Supply: Mt. Washington / Puntledge upper watershed snowpack below normal entering 2026

How to keep your Courtenay lawn alive

10 tips for Courtenay homeowners.

Stage 2 is mathematically certain after July 1 – plan your irrigation around two days per week, not three, for the bulk of summer.

Snowpack at Mt. Washington Alpine Resort directly feeds Comox Lake; track snowpack reports through the BC River Forecast Centre to anticipate higher-stage escalation.

Cool-season grasses dominate Vancouver Island lawns; mow at 75 to 90 mm and leave clippings to recycle moisture and shade soil.

Hand watering is unrestricted with a shut-off nozzle – prioritise mature trees and food gardens over turf during hot weeks.

Install a rain barrel on a downspout – Vancouver Island spring and fall rain make rain barrels exceptionally productive on the east coast of the island.

Skip your assigned watering day after any 5 mm or greater rainfall – Comox Valley spring showers can satisfy a lawn for a full week.

Apply 50 to 75 mm of bark or compost mulch around landscape beds; mulch retention is the single highest-ROI conservation step for Vancouver Island summer dry-spells.

Convert parkway strips to Microclover, drought-tolerant native sedges, or Fescue / Microclover blends – CVRD encourages low-water lawn alternatives.

Drip-irrigate vegetable gardens, fruit trees, and ornamental beds – drip is exempt from the day-of-week schedule under all stages.

Monitor comoxvalleyrd.ca/services/water for stage updates – Stage 3 (one day per week) and Stage 4 (no lawn watering) are realistic mid-summer possibilities given current snowpack.

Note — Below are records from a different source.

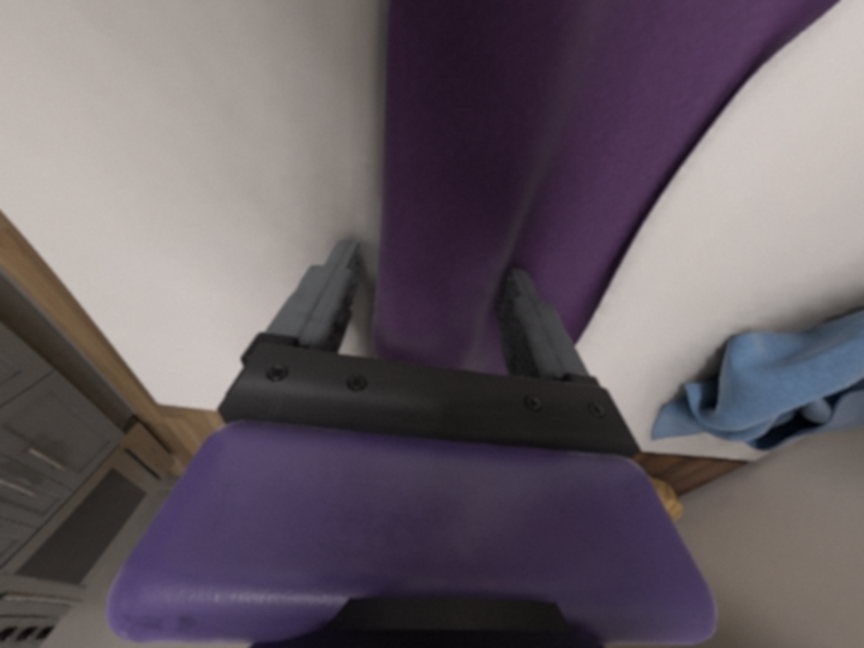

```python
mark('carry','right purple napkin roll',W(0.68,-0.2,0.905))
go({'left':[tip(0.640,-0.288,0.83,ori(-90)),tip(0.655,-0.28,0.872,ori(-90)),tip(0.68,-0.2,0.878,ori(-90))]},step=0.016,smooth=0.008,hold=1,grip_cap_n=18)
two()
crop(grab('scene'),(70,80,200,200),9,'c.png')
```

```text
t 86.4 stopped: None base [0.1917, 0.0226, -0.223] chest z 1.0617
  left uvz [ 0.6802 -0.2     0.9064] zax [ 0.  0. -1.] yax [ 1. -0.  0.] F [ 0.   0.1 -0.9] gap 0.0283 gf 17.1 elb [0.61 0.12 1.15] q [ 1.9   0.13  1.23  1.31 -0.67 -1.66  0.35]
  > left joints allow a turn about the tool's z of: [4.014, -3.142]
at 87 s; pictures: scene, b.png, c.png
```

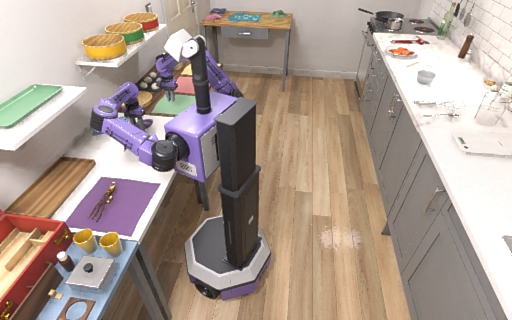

Courtenay water restriction FAQs

Why does Courtenay water come from Comox Lake when 'Comox' is a separate town?
Comox Lake is the regional water source for the Comox Valley Water System, operated by the Comox Valley Regional District (CVRD). The lake serves Courtenay, Town of Comox, and other communities in the regional service area – its name reflects the broader Comox Valley region rather than only the Town of Comox. The City of Courtenay handles distribution to city residents; CVRD operates source water and treatment.
Mt. Washington snowpack – how does it affect my summer watering?
Mt. Washington Alpine Resort sits upstream of Comox Lake on the Puntledge watershed. Spring snowmelt from the mountain is a major contributor to Comox Lake inflow through May and June. Below-normal snowpack (as in 2025-26) means lower mid-summer reservoir inflow, increasing the likelihood of escalation beyond the scheduled Stage 2 (auto-effective July 1) to Stage 3 (1 day per week) or Stage 4 (no lawn watering) later in summer. Track snowpack reports through the BC River Forecast Centre.
Comox Valley Regional District vs City of Courtenay – who sets the rules?
Both, at different layers. The Comox Valley Regional District (CVRD) operates the source water (Comox Lake) and the treatment facilities; CVRD's Water Conservation Bylaw sets the stage schedule and triggers (including the automatic July 1 escalation to Stage 2 every year). The City of Courtenay handles distribution to city residents and coordinates enforcement within city limits. Day-to-day stage decisions follow the CVRD bylaw; municipal-level enforcement is delivered by city bylaw officers in coordination with CVRD.